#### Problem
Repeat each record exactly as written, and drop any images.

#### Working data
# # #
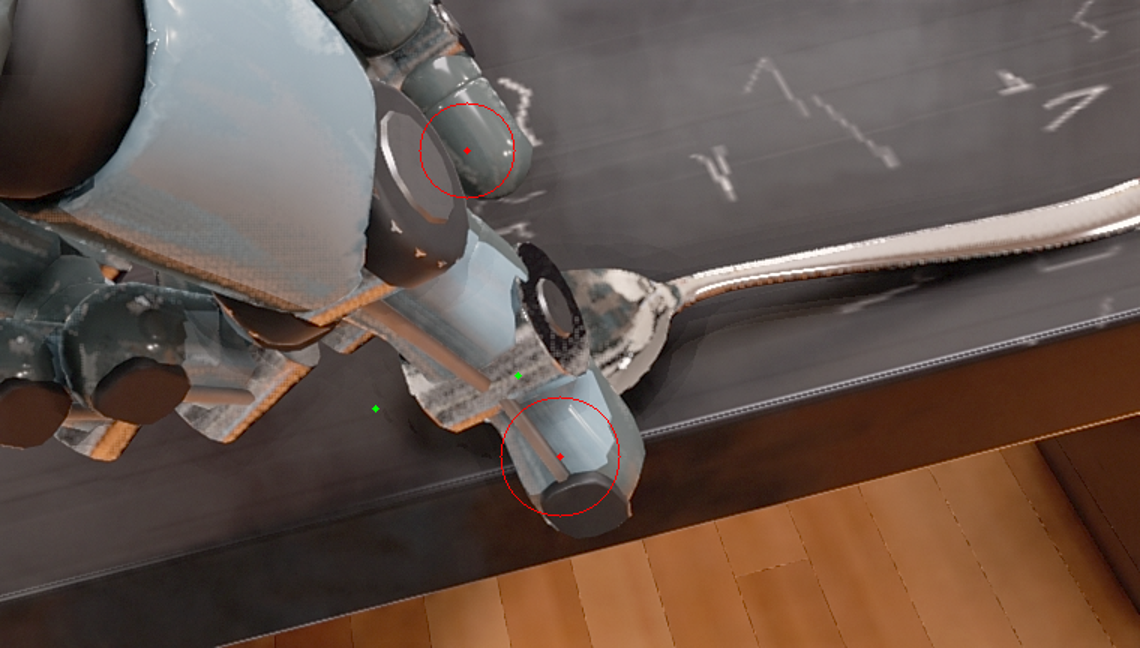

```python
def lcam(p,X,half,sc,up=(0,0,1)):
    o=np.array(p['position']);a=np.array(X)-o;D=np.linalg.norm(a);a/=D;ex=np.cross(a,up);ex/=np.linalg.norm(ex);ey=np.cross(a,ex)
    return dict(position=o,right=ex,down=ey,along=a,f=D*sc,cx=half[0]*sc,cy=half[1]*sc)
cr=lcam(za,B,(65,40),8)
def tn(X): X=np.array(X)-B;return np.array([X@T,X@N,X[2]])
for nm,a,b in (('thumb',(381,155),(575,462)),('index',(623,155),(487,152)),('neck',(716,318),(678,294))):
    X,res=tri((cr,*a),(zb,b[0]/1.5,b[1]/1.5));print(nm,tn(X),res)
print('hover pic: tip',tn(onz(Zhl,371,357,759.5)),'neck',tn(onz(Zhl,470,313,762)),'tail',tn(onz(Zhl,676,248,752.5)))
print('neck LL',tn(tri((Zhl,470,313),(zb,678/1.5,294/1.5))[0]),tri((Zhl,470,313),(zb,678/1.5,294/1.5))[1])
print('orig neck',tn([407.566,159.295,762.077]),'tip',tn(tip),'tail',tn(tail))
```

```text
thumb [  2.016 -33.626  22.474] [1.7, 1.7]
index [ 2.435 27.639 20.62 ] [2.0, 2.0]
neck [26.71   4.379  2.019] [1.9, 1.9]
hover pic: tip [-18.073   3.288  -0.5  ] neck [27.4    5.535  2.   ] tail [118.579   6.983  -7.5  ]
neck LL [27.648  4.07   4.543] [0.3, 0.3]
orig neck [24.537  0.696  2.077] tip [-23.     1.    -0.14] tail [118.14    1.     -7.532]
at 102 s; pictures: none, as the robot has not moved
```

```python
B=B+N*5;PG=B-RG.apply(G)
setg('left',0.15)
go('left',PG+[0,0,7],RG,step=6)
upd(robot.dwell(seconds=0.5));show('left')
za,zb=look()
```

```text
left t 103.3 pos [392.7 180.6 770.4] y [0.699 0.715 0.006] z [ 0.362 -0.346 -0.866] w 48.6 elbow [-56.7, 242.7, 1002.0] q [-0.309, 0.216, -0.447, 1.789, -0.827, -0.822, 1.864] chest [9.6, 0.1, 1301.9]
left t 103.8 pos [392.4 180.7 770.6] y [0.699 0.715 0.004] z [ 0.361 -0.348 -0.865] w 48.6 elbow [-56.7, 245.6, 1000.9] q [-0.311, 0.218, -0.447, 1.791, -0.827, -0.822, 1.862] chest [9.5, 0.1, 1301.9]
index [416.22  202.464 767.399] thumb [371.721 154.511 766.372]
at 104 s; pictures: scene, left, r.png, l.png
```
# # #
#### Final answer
```python
def lcam(p,X,half,sc,up=(0,0,1)):
    o=np.array(p['position']);a=np.array(X)-o;D=np.linalg.norm(a);a/=D;ex=np.cross(a,up);ex/=np.linalg.norm(ex);ey=np.cross(a,ex)
    return dict(position=o,right=ex,down=ey,along=a,f=D*sc,cx=half[0]*sc,cy=half[1]*sc)
cr=lcam(za,B,(65,40),8)
def tn(X): X=np.array(X)-B;return np.array([X@T,X@N,X[2]])
for nm,a,b in (('thumb',(381,155),(575,462)),('index',(623,155),(487,152)),('neck',(716,318),(678,294))):
    X,res=tri((cr,*a),(zb,b[0]/1.5,b[1]/1.5));print(nm,tn(X),res)
print('hover pic: tip',tn(onz(Zhl,371,357,759.5)),'neck',tn(onz(Zhl,470,313,762)),'tail',tn(onz(Zhl,676,248,752.5)))
print('neck LL',tn(tri((Zhl,470,313),(zb,678/1.5,294/1.5))[0]),tri((Zhl,470,313),(zb,678/1.5,294/1.5))[1])
print('orig neck',tn([407.566,159.295,762.077]),'tip',tn(tip),'tail',tn(tail))
```

```text
thumb [  2.016 -33.626  22.474] [1.7, 1.7]
index [ 2.435 27.639 20.62 ] [2.0, 2.0]
neck [26.71   4.379  2.019] [1.9, 1.9]
hover pic: tip [-18.073   3.288  -0.5  ] neck [27.4    5.535  2.   ] tail [118.579   6.983  -7.5  ]
neck LL [27.648  4.07   4.543] [0.3, 0.3]
orig neck [24.537  0.696  2.077] tip [-23.     1.    -0.14] tail [118.14    1.     -7.532]
at 102 s; pictures: none, as the robot has not moved
```

```python
B=B+N*5;PG=B-RG.apply(G)
setg('left',0.15)
go('left',PG+[0,0,7],RG,step=6)
upd(robot.dwell(seconds=0.5));show('left')
za,zb=look()
```

```text
left t 103.3 pos [392.7 180.6 770.4] y [0.699 0.715 0.006] z [ 0.362 -0.346 -0.866] w 48.6 elbow [-56.7, 242.7, 1002.0] q [-0.309, 0.216, -0.447, 1.789, -0.827, -0.822, 1.864] chest [9.6, 0.1, 1301.9]
left t 103.8 pos [392.4 180.7 770.6] y [0.699 0.715 0.004] z [ 0.361 -0.348 -0.865] w 48.6 elbow [-56.7, 245.6, 1000.9] q [-0.311, 0.218, -0.447, 1.791, -0.827, -0.822, 1.862] chest [9.5, 0.1, 1301.9]
index [416.22  202.464 767.399] thumb [371.721 154.511 766.372]
at 104 s; pictures: scene, left, r.png, l.png
```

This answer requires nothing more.